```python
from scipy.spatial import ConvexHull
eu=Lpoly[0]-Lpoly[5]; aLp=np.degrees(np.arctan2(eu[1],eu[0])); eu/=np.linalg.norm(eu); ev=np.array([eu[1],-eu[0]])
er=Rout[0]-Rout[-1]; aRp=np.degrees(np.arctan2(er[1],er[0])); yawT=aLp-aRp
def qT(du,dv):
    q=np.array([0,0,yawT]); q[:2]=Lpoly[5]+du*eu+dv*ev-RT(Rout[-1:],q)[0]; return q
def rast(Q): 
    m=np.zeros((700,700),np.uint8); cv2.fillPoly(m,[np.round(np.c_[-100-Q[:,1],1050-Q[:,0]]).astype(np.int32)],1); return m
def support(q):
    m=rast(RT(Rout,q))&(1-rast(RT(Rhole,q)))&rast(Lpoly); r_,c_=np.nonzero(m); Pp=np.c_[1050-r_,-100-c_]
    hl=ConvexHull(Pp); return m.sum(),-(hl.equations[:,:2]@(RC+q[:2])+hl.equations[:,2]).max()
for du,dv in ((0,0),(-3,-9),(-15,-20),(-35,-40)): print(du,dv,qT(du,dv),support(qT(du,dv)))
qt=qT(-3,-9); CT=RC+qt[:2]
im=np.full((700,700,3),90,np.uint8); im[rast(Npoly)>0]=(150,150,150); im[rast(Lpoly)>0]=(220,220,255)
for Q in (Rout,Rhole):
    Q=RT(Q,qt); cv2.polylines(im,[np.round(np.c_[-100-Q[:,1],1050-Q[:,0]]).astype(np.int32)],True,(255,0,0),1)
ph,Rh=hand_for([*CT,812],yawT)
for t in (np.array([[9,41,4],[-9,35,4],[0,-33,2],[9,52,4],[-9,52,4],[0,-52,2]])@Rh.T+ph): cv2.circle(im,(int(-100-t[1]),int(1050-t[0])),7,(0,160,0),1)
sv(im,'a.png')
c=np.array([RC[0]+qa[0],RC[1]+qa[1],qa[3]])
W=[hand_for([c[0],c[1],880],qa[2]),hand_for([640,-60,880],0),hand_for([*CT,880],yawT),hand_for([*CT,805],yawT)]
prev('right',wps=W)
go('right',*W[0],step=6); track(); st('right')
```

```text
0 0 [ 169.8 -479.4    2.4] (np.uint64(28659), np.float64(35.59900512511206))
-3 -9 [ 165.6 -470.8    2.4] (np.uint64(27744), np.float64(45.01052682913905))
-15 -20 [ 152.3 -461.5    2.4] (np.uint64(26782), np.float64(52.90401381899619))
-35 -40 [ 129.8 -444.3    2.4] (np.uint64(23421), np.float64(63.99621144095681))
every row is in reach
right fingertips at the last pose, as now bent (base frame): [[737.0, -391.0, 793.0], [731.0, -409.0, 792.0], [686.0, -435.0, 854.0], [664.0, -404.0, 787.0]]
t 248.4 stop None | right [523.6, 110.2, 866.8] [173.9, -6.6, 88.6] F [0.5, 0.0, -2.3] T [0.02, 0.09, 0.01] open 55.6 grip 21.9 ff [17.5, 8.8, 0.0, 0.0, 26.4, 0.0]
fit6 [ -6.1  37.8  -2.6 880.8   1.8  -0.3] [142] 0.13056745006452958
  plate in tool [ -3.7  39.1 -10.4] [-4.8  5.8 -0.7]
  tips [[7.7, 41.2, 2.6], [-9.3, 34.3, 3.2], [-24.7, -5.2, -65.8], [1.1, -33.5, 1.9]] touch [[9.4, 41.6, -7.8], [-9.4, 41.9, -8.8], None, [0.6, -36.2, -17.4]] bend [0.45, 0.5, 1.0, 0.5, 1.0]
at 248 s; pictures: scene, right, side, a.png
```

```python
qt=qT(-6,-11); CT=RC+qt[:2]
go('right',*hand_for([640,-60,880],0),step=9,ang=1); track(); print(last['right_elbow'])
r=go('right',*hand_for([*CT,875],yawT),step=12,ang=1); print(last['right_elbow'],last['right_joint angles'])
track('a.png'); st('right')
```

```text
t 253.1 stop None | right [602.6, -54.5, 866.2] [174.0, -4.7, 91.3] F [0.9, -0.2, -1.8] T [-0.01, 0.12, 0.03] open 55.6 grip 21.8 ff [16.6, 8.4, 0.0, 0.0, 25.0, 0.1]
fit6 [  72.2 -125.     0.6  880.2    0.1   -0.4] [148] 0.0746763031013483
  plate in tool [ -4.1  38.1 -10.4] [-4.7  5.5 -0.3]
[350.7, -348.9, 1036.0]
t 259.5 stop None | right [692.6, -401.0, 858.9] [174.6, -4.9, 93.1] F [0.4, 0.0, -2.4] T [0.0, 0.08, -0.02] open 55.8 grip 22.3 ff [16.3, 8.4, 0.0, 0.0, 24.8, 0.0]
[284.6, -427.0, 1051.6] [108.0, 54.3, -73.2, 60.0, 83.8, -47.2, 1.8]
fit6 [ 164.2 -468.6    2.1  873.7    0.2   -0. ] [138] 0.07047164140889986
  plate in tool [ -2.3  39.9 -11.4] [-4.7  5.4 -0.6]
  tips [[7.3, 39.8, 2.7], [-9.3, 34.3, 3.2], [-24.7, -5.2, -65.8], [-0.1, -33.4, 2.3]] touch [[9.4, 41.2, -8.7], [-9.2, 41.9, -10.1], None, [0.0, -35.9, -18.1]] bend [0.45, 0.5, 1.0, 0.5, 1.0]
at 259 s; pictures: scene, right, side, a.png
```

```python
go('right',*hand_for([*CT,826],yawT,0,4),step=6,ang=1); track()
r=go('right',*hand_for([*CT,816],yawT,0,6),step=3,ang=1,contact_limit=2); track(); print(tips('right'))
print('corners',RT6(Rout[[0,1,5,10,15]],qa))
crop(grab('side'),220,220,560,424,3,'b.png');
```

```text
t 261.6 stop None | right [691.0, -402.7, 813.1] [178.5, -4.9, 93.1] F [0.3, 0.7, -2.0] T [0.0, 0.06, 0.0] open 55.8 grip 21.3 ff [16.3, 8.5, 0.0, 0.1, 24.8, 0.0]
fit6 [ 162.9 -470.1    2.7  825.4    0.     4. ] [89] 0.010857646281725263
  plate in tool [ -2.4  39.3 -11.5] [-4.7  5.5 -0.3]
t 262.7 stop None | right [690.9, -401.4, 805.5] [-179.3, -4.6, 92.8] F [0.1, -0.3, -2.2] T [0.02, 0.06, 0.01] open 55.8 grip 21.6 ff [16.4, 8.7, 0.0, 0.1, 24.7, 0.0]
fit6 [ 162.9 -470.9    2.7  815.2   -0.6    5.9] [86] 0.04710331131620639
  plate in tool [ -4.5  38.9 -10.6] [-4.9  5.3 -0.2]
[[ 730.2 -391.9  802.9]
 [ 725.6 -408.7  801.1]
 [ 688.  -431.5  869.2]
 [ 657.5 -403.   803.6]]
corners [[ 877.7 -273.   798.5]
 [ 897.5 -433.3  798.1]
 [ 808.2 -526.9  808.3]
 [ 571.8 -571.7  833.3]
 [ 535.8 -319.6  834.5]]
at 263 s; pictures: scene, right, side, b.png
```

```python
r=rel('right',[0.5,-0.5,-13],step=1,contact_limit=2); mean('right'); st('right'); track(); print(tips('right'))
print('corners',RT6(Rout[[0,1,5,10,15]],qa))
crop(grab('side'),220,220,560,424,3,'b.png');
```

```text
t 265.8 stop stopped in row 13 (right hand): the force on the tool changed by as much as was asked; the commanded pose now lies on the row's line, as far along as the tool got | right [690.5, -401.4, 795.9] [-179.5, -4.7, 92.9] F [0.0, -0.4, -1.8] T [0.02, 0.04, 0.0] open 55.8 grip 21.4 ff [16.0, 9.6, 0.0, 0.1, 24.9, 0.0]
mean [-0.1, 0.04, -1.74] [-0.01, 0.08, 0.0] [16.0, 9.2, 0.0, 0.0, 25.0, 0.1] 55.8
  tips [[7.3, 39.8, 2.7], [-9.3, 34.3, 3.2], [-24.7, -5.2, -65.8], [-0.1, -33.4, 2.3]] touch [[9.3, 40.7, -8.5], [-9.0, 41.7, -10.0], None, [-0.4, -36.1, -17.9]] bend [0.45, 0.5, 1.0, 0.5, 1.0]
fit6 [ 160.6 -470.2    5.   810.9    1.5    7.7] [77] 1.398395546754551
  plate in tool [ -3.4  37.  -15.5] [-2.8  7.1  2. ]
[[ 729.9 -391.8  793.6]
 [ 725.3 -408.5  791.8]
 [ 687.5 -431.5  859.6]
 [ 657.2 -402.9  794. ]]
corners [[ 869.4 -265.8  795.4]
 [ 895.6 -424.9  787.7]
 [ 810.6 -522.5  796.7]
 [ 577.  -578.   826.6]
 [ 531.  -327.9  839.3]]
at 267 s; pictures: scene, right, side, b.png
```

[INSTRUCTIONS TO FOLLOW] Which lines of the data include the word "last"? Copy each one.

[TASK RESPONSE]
right fingertips at the last pose, as now bent (base frame): [[737.0, -391.0, 793.0], [731.0, -409.0, 792.0], [686.0, -435.0, 854.0], [664.0, -404.0, 787.0]]
go('right',*hand_for([640,-60,880],0),step=9,ang=1); track(); print(last['right_elbow'])
r=go('right',*hand_for([*CT,875],yawT),step=12,ang=1); print(last['right_elbow'],last['right_joint angles'])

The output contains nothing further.